De quoi retisser un lien de fidélité avec le public, et notamment "les occasionnels", qui se déplacent deux à trois fois par an en salles. "Il suffit d’un tout petit pourcentage d'entre eux pour faire un succès", indique Jérôme Hilal. Le plus souvent construites dans des zones commerciales, ces salles nouvelles profitent des vacances scolaires et surtout des sorties hebdomadaires des familles, complète Frédéric Quiring: "J'ai le sentiment que les comédies collent mieux à ces moments de partage."
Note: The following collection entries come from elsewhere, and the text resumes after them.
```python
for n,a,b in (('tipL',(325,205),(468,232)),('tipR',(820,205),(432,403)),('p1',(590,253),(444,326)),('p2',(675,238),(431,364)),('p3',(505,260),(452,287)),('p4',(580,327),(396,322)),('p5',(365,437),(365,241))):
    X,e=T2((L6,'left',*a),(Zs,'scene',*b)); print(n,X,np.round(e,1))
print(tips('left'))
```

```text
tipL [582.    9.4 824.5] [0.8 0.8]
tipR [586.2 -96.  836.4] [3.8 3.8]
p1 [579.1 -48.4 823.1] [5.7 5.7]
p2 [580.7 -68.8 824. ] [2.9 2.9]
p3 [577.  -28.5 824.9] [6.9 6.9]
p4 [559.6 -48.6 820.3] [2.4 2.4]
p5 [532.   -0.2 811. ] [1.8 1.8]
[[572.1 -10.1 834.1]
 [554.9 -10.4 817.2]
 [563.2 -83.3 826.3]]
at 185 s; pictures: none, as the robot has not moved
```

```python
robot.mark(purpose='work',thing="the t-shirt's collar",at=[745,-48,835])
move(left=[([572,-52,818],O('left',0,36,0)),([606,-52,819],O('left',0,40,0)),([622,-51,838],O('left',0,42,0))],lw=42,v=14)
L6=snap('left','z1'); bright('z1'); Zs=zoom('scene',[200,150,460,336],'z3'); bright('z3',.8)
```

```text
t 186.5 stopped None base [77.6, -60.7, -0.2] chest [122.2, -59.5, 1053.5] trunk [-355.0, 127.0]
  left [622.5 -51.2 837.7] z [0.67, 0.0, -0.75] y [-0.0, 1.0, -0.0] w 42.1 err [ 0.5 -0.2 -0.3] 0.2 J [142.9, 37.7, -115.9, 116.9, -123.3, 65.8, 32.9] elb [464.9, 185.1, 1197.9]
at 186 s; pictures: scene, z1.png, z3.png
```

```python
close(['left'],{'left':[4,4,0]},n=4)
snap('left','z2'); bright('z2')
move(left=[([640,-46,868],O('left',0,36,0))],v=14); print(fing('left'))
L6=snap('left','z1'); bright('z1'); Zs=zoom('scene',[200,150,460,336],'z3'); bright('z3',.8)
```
Mais avec seulement 4,7% des communes françaises équipées d'un cinéma, ce dynamisme se heurte inévitablement à un plafond de verre. D'autant plus que les films restent trop peu à l'affiche - et qu'en régions, "l'urgence de voir des films n'est pas la même", rappelle encore Mikaël Muller. "Les gens vont continuer d'aller moins souvent au cinéma à Paris, et en régions, ça va monter - en tout cas, ça ne va pas baisser", prédit de son côté Jérôme Hilal.
Si certains cinémas de la capitale drainent un large public, cet essor est freiné, paradoxalement, par la carte illimitée. Si elle permet en théorie de voir tous les films, elle provoque aussi une fragmentation irréversible de l'offre. "Le public parisien ne se développe pas", déplore François Clerc. "Il surconsomme, mais délaisse le tout-venant pour l'art et essai. Et je ne m'explique pas l'augmentation des logements sociaux dans la capitale et en même temps l'absence de cinéma populaire à Paris. C'est un mystère."